MUSIQUE

Cécile McLorin Salvant, la nouvelle voix

Cécile McLorin Salvant, la nouvelle voix

Cécile McLorin Salvant croule sous les compliments de ses pairs. Ses sources: Sarah Vaughan, particulièrement.

Cécile McLorin Salvant, Franco-Américaine, est la révélation vocale de ces derniers mois. Elle sera à Liège le 9 mai au Mithra Jazz. Rencontre.

Depuis son premier prix lors de la compétition Thelonious Monk, le plus important concours américain réservé au jazz, Cécile McLorin Salvant croule sous les compliments de ses désormais pairs: invitée par Jacky Terrasson, Archie Shepp, Wynton Marsalis et le Lincoln Center Orchestra, on la cite comme l’héritière de Sarah Vaughan, Ella Fitzgerald et Billie Holiday, ni plus ni moins.

Sa venue au prochain Mithra Jazz à Liège provoque dès lors la curiosité. Présentation d’une nouvelle voix qui garde la tête sur les épaules.

Cécile McLorin Salvant, quelles sont les chanteuses que vous avez écoutées?

Toutes les chanteuses de jazz que j’écoutais quand j’étais petite font aujourd’hui partie de moi, Sarah Vaughan particulièrement. Mon album est aussi le reflet des influences que j’ai eues quand je suis arrivée en France: j’ai commencé à étudier le jazz avec Jean-François Bonnel, et c’est à ce moment que j’ai commencé à écouter Billie Holiday, Abbey Lincoln.

Vos origines haïtiennes de par votre père sont aussi clairement marquées dans votre album.
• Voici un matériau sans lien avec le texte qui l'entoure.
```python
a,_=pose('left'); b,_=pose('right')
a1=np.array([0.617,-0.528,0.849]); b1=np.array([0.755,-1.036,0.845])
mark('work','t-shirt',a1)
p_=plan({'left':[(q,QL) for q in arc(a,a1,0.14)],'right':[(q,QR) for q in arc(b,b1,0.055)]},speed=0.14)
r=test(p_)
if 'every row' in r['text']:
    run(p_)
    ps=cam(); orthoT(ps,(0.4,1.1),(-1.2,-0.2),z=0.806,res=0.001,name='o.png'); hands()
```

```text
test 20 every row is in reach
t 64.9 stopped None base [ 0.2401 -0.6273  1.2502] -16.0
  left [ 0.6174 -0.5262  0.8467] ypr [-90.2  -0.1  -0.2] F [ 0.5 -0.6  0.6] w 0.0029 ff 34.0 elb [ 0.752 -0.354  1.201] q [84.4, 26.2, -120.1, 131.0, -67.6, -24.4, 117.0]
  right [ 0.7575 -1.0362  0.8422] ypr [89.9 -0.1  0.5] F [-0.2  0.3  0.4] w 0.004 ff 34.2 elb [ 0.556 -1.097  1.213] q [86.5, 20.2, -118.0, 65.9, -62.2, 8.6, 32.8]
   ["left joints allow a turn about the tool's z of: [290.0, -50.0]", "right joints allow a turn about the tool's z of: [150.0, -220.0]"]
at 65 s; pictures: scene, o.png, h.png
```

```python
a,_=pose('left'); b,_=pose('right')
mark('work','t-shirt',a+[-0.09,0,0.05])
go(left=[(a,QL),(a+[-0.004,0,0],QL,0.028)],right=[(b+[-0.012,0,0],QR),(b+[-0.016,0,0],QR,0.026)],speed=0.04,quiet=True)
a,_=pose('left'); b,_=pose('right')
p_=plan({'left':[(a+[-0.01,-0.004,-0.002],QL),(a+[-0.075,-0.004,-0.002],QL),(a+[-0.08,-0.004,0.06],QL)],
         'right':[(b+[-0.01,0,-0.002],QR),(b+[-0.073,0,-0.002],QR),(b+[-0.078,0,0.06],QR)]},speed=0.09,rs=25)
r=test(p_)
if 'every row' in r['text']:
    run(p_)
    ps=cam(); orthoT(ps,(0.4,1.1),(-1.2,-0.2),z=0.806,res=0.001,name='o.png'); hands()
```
Malheureusement je ne parle pas créole parce que j’ai vécu très peu en Haïti; mais je voulais trouver un moyen de me rapprocher un peu plus de cette culture: j’ai découvert alors des poètes et poétesses haïtiens et le poème d’Ida Faubert m’a tellement touché que j’ai voulu le mettre en musique et le partager avec le plus de personnes possible.

Alors que beaucoup de chanteuses jouent sur le versant pop ou folk du répertoire jazz, vous vous concentrez entièrement sur les sources.

C’est une volonté assumée, c’est la musique que j’aime. C’est séduisant de partir dans des choses pop, hip-hop, folk et de mélanger tout ça, mais moi j’ai voulu chanter ce que je sentais être proche pour moi, authentique. Le jazz est déjà une musique de fusion en soi, avec plein de force et d’influences. J’écoute des blues de Bessie Smith ou de Big Bill Bronzy. Pour cet album, je voulais trouver une façon de chanter un jazz qui vient à la fois du club, du trio piano-basse-batterie, mais aussi de faire quelque chose de plus country, plus rural.

On sent dans chaque morceau le souci de dramatiser le texte.

Depuis que je suis petite, j’aime jouer au théâtre. Pendant ma formation classique, on apprenait à jouer, à comprendre les paroles, à prendre la mesure des mots; en chant lyrique, quand j’avais du mal avec une chanson, je compensais avec le jeu. En France, comme je chantais devant un public qui ne comprenait pas nécessairement les paroles, c’était aussi important d’exprimer le sens de la chanson autrement que par les paroles: par les inflexions, le visage, mon corps, je trouve un moyen d’exprimer l’histoire d’une chanson; c’est une chance de pratiquer un instrument qui a des paroles.